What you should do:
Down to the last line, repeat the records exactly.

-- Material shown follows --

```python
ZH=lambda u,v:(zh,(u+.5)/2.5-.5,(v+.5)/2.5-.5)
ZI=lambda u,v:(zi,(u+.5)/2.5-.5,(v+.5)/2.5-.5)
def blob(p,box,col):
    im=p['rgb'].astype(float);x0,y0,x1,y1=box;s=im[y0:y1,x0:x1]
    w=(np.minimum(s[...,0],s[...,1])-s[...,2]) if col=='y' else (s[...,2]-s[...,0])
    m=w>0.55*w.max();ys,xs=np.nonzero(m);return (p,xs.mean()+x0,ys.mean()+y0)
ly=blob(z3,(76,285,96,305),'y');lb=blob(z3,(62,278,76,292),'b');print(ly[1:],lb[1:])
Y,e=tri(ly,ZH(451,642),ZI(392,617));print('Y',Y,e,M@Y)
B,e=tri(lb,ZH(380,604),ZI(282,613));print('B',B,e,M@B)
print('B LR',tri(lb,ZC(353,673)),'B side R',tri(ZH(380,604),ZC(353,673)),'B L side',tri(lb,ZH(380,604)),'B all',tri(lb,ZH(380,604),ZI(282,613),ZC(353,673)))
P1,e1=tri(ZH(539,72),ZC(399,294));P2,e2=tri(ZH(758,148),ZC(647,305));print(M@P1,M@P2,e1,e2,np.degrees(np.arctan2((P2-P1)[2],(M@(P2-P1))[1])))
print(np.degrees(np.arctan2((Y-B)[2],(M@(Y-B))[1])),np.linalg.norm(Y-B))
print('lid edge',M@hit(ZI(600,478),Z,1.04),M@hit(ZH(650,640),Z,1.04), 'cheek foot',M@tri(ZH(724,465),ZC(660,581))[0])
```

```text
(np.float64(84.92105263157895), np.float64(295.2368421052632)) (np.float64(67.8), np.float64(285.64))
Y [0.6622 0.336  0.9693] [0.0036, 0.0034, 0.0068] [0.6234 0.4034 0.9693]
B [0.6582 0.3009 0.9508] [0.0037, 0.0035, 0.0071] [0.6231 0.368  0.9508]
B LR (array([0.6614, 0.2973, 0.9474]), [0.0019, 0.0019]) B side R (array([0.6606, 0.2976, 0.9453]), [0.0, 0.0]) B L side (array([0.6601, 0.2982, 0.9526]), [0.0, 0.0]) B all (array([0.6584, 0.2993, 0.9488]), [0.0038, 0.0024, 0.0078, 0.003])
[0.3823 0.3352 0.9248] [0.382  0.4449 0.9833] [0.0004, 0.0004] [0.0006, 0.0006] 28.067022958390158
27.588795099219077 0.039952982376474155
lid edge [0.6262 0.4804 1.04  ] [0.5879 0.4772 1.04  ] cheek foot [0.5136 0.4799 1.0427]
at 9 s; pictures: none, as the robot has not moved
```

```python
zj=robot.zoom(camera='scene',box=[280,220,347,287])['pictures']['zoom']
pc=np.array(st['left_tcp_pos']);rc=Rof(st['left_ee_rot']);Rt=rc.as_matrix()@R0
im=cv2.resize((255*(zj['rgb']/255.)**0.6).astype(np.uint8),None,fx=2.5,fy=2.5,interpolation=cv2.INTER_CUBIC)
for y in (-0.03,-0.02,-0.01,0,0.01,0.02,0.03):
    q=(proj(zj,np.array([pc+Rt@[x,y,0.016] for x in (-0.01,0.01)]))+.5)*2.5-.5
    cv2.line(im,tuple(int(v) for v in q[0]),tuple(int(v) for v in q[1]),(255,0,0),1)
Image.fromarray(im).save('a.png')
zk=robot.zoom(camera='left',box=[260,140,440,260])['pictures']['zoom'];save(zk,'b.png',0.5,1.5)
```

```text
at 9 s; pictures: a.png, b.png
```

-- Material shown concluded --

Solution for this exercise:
```python
ZH=lambda u,v:(zh,(u+.5)/2.5-.5,(v+.5)/2.5-.5)
ZI=lambda u,v:(zi,(u+.5)/2.5-.5,(v+.5)/2.5-.5)
def blob(p,box,col):
    im=p['rgb'].astype(float);x0,y0,x1,y1=box;s=im[y0:y1,x0:x1]
    w=(np.minimum(s[...,0],s[...,1])-s[...,2]) if col=='y' else (s[...,2]-s[...,0])
    m=w>0.55*w.max();ys,xs=np.nonzero(m);return (p,xs.mean()+x0,ys.mean()+y0)
ly=blob(z3,(76,285,96,305),'y');lb=blob(z3,(62,278,76,292),'b');print(ly[1:],lb[1:])
Y,e=tri(ly,ZH(451,642),ZI(392,617));print('Y',Y,e,M@Y)
B,e=tri(lb,ZH(380,604),ZI(282,613));print('B',B,e,M@B)
print('B LR',tri(lb,ZC(353,673)),'B side R',tri(ZH(380,604),ZC(353,673)),'B L side',tri(lb,ZH(380,604)),'B all',tri(lb,ZH(380,604),ZI(282,613),ZC(353,673)))
P1,e1=tri(ZH(539,72),ZC(399,294));P2,e2=tri(ZH(758,148),ZC(647,305));print(M@P1,M@P2,e1,e2,np.degrees(np.arctan2((P2-P1)[2],(M@(P2-P1))[1])))
print(np.degrees(np.arctan2((Y-B)[2],(M@(Y-B))[1])),np.linalg.norm(Y-B))
print('lid edge',M@hit(ZI(600,478),Z,1.04),M@hit(ZH(650,640),Z,1.04), 'cheek foot',M@tri(ZH(724,465),ZC(660,581))[0])
```

```text
(np.float64(84.92105263157895), np.float64(295.2368421052632)) (np.float64(67.8), np.float64(285.64))
Y [0.6622 0.336  0.9693] [0.0036, 0.0034, 0.0068] [0.6234 0.4034 0.9693]
B [0.6582 0.3009 0.9508] [0.0037, 0.0035, 0.0071] [0.6231 0.368  0.9508]
B LR (array([0.6614, 0.2973, 0.9474]), [0.0019, 0.0019]) B side R (array([0.6606, 0.2976, 0.9453]), [0.0, 0.0]) B L side (array([0.6601, 0.2982, 0.9526]), [0.0, 0.0]) B all (array([0.6584, 0.2993, 0.9488]), [0.0038, 0.0024, 0.0078, 0.003])
[0.3823 0.3352 0.9248] [0.382  0.4449 0.9833] [0.0004, 0.0004] [0.0006, 0.0006] 28.067022958390158
27.588795099219077 0.039952982376474155
lid edge [0.6262 0.4804 1.04  ] [0.5879 0.4772 1.04  ] cheek foot [0.5136 0.4799 1.0427]
at 9 s; pictures: none, as the robot has not moved
```

```python
zj=robot.zoom(camera='scene',box=[280,220,347,287])['pictures']['zoom']
pc=np.array(st['left_tcp_pos']);rc=Rof(st['left_ee_rot']);Rt=rc.as_matrix()@R0
im=cv2.resize((255*(zj['rgb']/255.)**0.6).astype(np.uint8),None,fx=2.5,fy=2.5,interpolation=cv2.INTER_CUBIC)
for y in (-0.03,-0.02,-0.01,0,0.01,0.02,0.03):
    q=(proj(zj,np.array([pc+Rt@[x,y,0.016] for x in (-0.01,0.01)]))+.5)*2.5-.5
    cv2.line(im,tuple(int(v) for v in q[0]),tuple(int(v) for v in q[1]),(255,0,0),1)
Image.fromarray(im).save('a.png')
zk=robot.zoom(camera='left',box=[260,140,440,260])['pictures']['zoom'];save(zk,'b.png',0.5,1.5)
```

```text
at 9 s; pictures: a.png, b.png
```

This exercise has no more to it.